Literary Wyler: A Tale of a Growing Adaptor

         Walking into this course, I was aware director William Wyler had resorted to one of those Charlton Heston epics, this one being Ben Hur. Naturally this does not help prepare a person for such a one-two punch of Wuthering Heights (1939) and The Heiress (1949), partially because they are not biblical epics, but also because they are a more feminine look at things. Wuthering Heights and The Heiress both appear more geared to a fan of soap operas; and, viewing the first of the two, I saw just that. Perhaps you could suppose rather easily that this did not set too well with me.

         Being fair on my side of the table, I am aware that Heights is an adaptation of a complexly plotted mammoth of a book, and any fan of the Emily Brontë novel might be set for disappointment when this labyrinth is reduced to a Hollywood love story, complete with requisite happy ending. This was in that so-called "Golden Year" of film, 1939, with The Wizard of Oz, Gone With the Wind, Stagecoach, and others were released; and, despite its classic status, I felt it was just the sort of Goldwyn-produced romance I expected. Not only that, but it ignores character complexities. No, I did not like Brontë's novel, but it still does not change the simple fact of the matter. Wyler made a decent film in a lucky year with a big name and had a success, and I for one was not surprised, but a little let down by the formulaic creation.

         But lo and behold, I see Henry James's 1880 novel Washinton Square brought to life in The Heiress. One great difference is that I actually enjoyed the novel, but better still, Wyler followed it and had me entranced. Ten years after Wuthering Heights, Wyler had, I feel, developed in a lot of ways. His skill as a film maker had grown to a marvelous extent. The music exposed the soul of the female protagonist (Catherine Sloper); the production and photography were used to set a mood that fluxed from light to dark; and the performances led me full throttle into the tale. Olivia de Havilland in particular left an impression on me. No doubt, the difference was in good part to a more skilled director that had a more accomplished goal. This was not just a romantic, formulaic take on a novel, but a developed interpretation of one. The novel, I felt, was brought to life, and I was happy they did it so well.

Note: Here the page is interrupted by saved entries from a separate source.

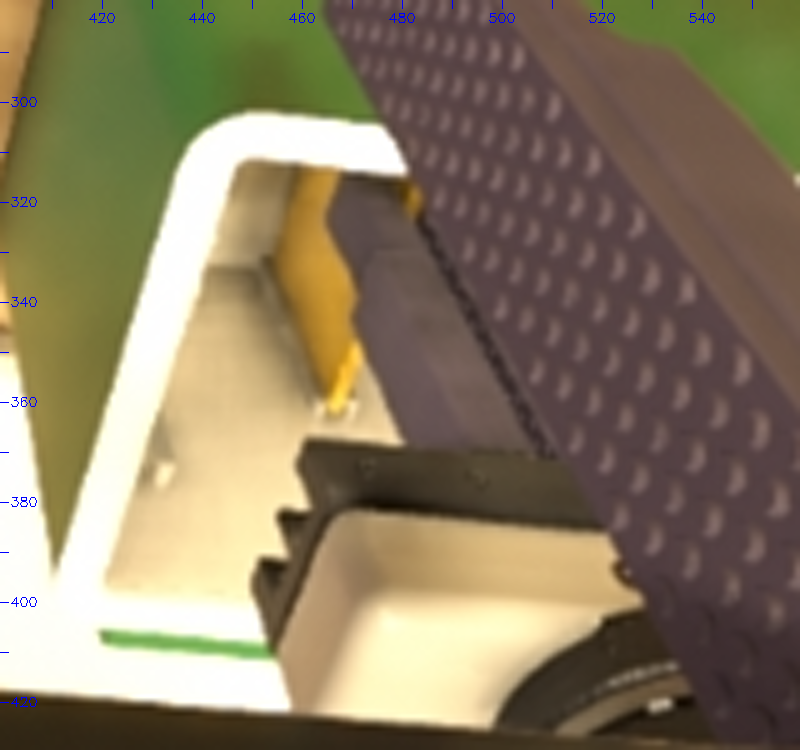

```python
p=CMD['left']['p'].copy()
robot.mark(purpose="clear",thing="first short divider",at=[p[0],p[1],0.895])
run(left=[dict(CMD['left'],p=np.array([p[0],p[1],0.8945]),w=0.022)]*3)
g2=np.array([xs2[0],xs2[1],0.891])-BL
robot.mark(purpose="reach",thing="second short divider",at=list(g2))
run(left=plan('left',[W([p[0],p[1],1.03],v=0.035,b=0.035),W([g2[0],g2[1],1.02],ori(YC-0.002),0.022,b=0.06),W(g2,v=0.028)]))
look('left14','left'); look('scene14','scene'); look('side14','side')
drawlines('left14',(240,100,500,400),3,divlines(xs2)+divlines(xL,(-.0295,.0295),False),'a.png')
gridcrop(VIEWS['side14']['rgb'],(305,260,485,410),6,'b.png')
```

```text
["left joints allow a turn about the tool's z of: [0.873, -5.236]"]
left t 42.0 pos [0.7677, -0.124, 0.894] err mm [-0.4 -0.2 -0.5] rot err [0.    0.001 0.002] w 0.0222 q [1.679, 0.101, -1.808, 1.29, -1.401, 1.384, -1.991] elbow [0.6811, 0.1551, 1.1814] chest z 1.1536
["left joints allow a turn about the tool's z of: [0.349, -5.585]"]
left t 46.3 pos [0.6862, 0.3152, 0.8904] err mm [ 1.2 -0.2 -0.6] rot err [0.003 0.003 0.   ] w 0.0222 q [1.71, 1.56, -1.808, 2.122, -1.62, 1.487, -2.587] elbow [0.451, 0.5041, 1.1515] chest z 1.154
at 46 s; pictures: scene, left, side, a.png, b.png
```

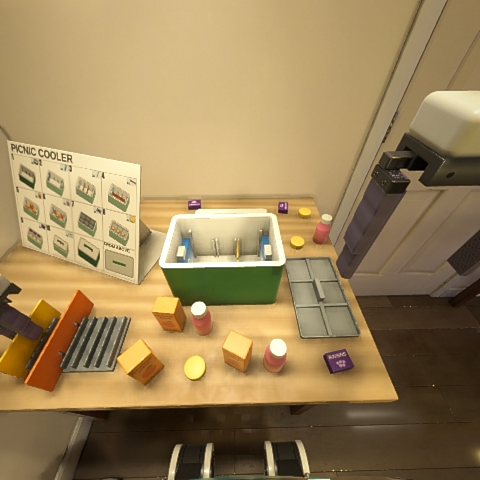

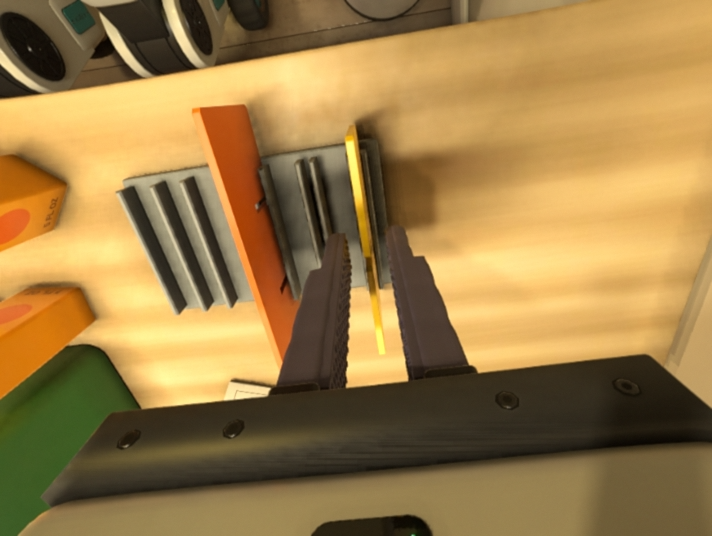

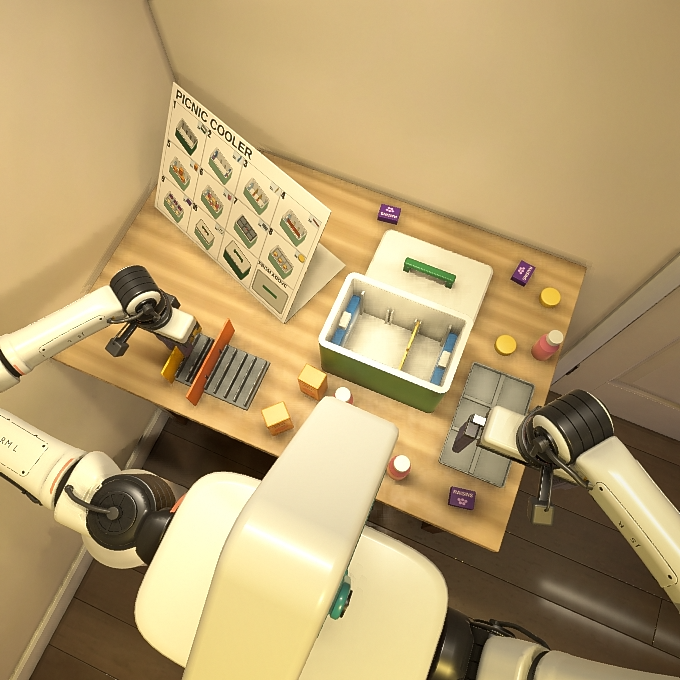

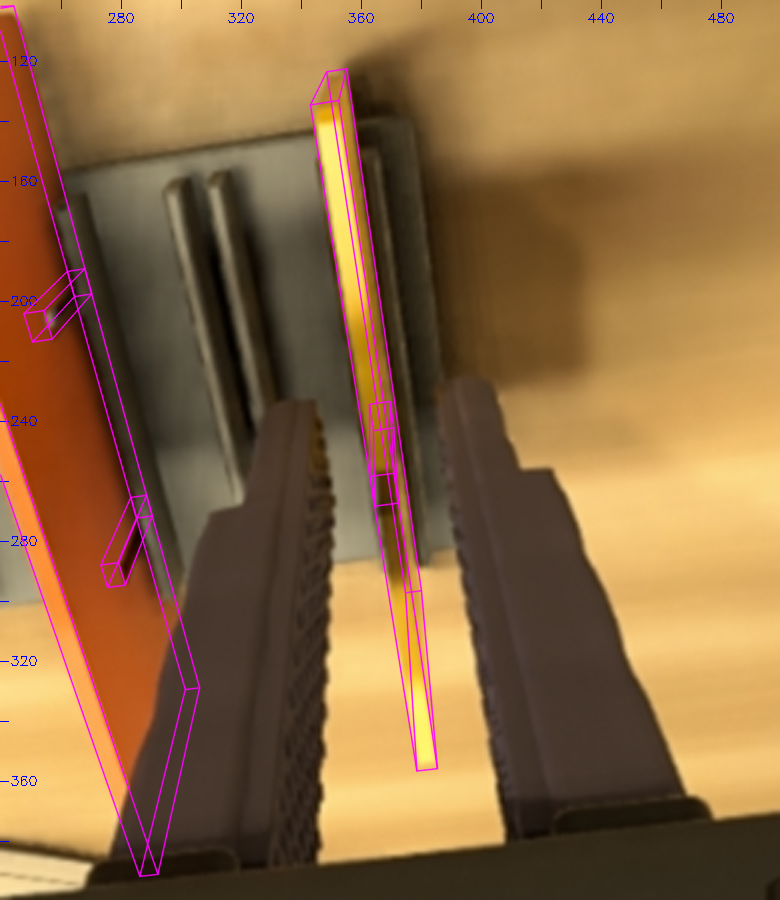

         The moral of the story is not to strictly follow the course of a novel. Look at Dr. Strangelove (1964) (or almost any Kubrick film for that matter), which dropped the dead seriousness of its source novel for a comic tour de force and class exploitation of a Cold War fear in all its ludicrousness. Being faithful can produce a film which is flat or alive, and the real moral is in the life of a story. Adapting anything , it is the cinematic goals that matter. True success, I feel, comes from a great work, not from meeting every mark of the source. Look at the soon-to-be-complete Lord of the Rings films. The film makers dropped Tom Bombadil; they threw the love story of Arwen and Aragorn into the main tale; Helms Deep is the climactic battle extravaganza of The Two Towers, and so on. You know what? They are fantastic novels, and the films are fantastic films. They are faithful to a good extent, but the most important thing is this: spirit. The Heiress had a spirit and life of its own, and that is something I am grateful for.